Tedavisi mümkün olmayan kronik , 15-35 yaşları arasında ortaya çıkan ve genelde gençlerde görülen bir hastalık.

Belirtileri;
- Bel bölgesinde, bacakta, sakroiliak eklemde, dizde, boyunda agri.
Ağrı genel olarak vucudun sakroiliak eklem bölgesi altında ve üstünde başlar. Bacak, Kalça ve bel bölgesi ilk olarak etkilenir. Ağrılar başlangıçta gelip geçici şekilde dönemler halinde gelir ve gider. Bu yüzden ağrıların nedeni ters hareket, spor yaralanmaları, stres olarak yorumlanabilir. Eğer ağrılarınız düzeliyor ancak yeniden başlıyorsa AS oldugunuzdan şüphelenebilirsiniz. ilerleyen dönemlerde yürümede güçlük, yalpayarak yürüme baş gösterebilir.
-Tutulma,
Tutulmalar genellikle boyun ve bel bölgesinde kendisini gösterir.
Özellikle sabahları belinizde bir tutulma, sertleşme harekette kısıtlılık fark ediyor, ancak gün içinde düzeldiğini hissediyorsanız, sevinmeyin.AS oldugunuzdan şüphelenmenizi gerektirecek temel belirti budur. AS de tutulma hareketsizlik zamanı artar hareketle azalır.
-Gece terlemesi,
Geceleri bel, boyun ve sırtınızda terleme hissediyorsanız, vucudunuzda ters giden bir şeyler oldugundan şüphelenmeniz ve yukardaki septomlarında olması halinde AS oldugunuzdan şüphelenebilirsiniz. Genellikle yastıgınız sabahları boyun bölgesinden ıslak ve nemli olacaktır.
inanilmaz bel agrilarına , sürekli ilac kullanmanıza neden olan, her sabaha agriyla uyandiran, kışın süründüren , yazın ise yıldıran bir hastalık.
bel ağrısının en ilerlemiş halidir, romatizmal olanıdır, çok ağrı verir özellikle de hareketsiz kalındığında, sabaha karşı vesaire ağrıları azaltmak için ise yaz aylarında bol bol yüzmek ve kış aylarında ise doktorunuzun verdiği egzersiz hareketleriyle belkdeki kasları güçlendirmek suretiyle çözüme az da olsa kavuşmak. ha bu arada bu hastalığın net çözümü yok ölesiye kadar sizinle ne kadar benimserseniz de o kadar az ağrı verir.
benimde içinde bulunduğum aktif dönemi baya bi ağrılı geçen eklemlerde şişlik ve kızarıklık meydana getiren hastalık. şu an 4 gündür ayrılmaz bi bütün oluşturduğum yatağımdan yazıorum. o derece kötü bi hastalıktır.
düşmanınıza beddua olarak ''ankilozan spondilit ol'' diyebileceğiniz türden ağrılı ve hareket kısıtlamalı bir hastalıktır.
kendimde olduğunu yeni öğrendiğim hastalık. şu an şiddetli bir şekilde beni rahatsız etmese bile hastalık hakkında yazılan yorumları okudukça dibe batıyorum. *
son 2 yıldır iğne (enbrel)ondan önceki 3 yıl hap ile tedavisini gördüğüm hastalık, az önce iğnemi vurdum da bi enty gireyim dedim. türkiye`de teşhisi koyulana kadar epey zahmet çektim.

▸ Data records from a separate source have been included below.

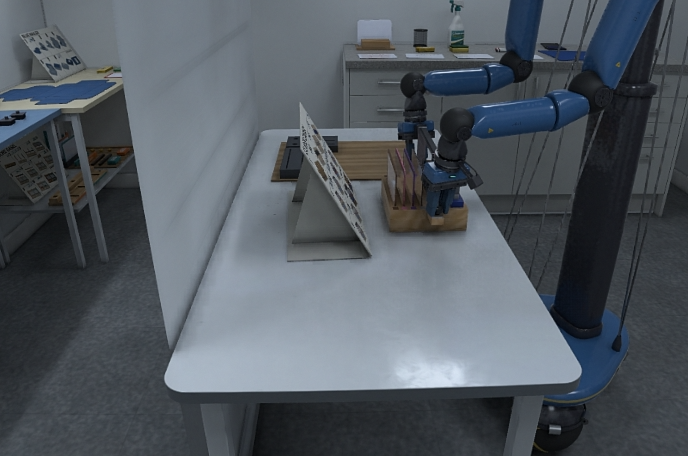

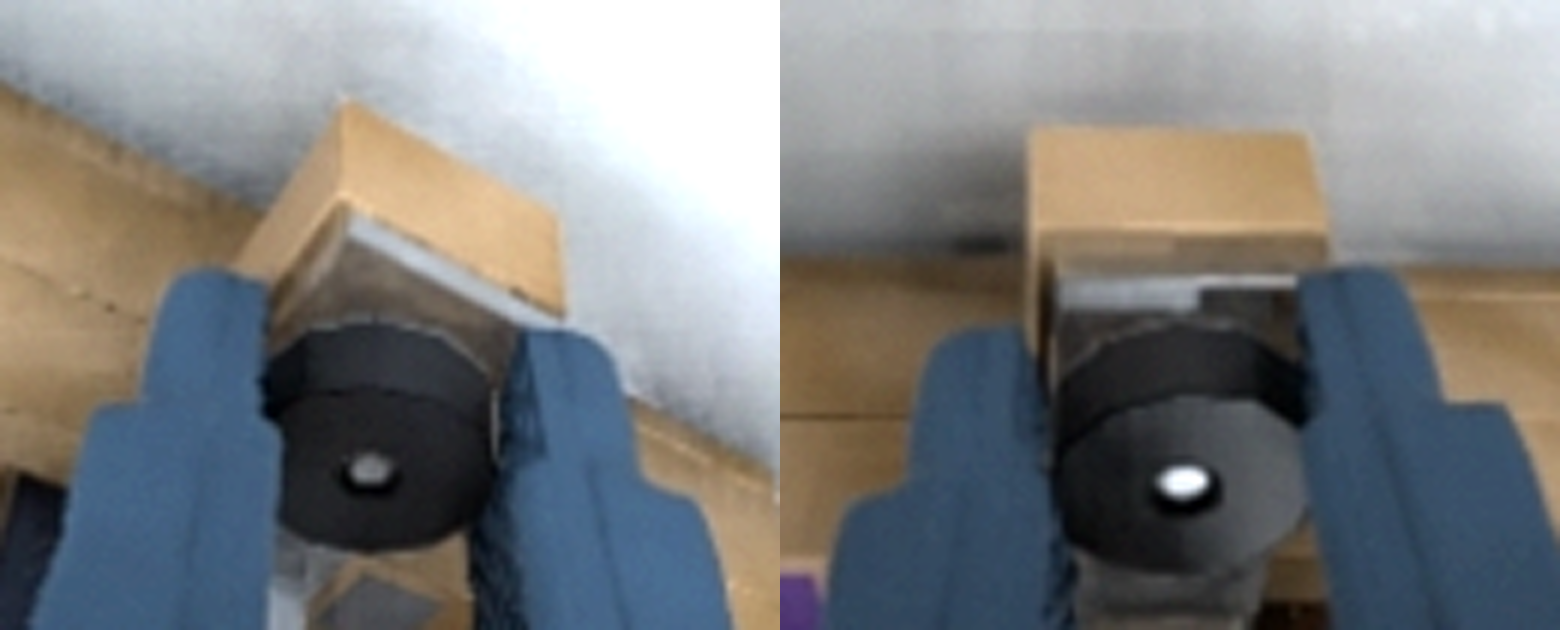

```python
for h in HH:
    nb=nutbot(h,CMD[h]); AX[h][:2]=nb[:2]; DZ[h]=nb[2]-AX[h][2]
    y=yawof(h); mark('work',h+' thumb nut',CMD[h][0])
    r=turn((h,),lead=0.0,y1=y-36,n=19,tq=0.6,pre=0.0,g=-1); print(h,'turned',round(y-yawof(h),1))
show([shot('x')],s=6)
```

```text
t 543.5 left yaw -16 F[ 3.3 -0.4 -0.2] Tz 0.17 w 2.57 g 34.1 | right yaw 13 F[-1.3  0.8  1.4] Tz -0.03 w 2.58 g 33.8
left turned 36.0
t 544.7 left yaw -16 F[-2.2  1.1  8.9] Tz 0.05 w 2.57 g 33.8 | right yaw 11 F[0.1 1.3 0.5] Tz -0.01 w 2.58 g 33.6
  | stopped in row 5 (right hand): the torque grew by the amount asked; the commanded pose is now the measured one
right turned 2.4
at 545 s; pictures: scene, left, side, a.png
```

(bkz: öldürmez süründürür)

ama yine de olabildiğince pozitif olmanızı gerektiren bir hastalık.
ayrıca ilaçlarının ağır yan etkileri vardır. (bkz: verem) ppd testi yapılıp iğneli tedaviye başlandıktan sonra epey bi süre inh(anti tuberkuloz) tavsiye edilir.

seviyoruz. alıştım ben ya.
ilaçlarla mide nasıl delinir insana öğreten hastalık.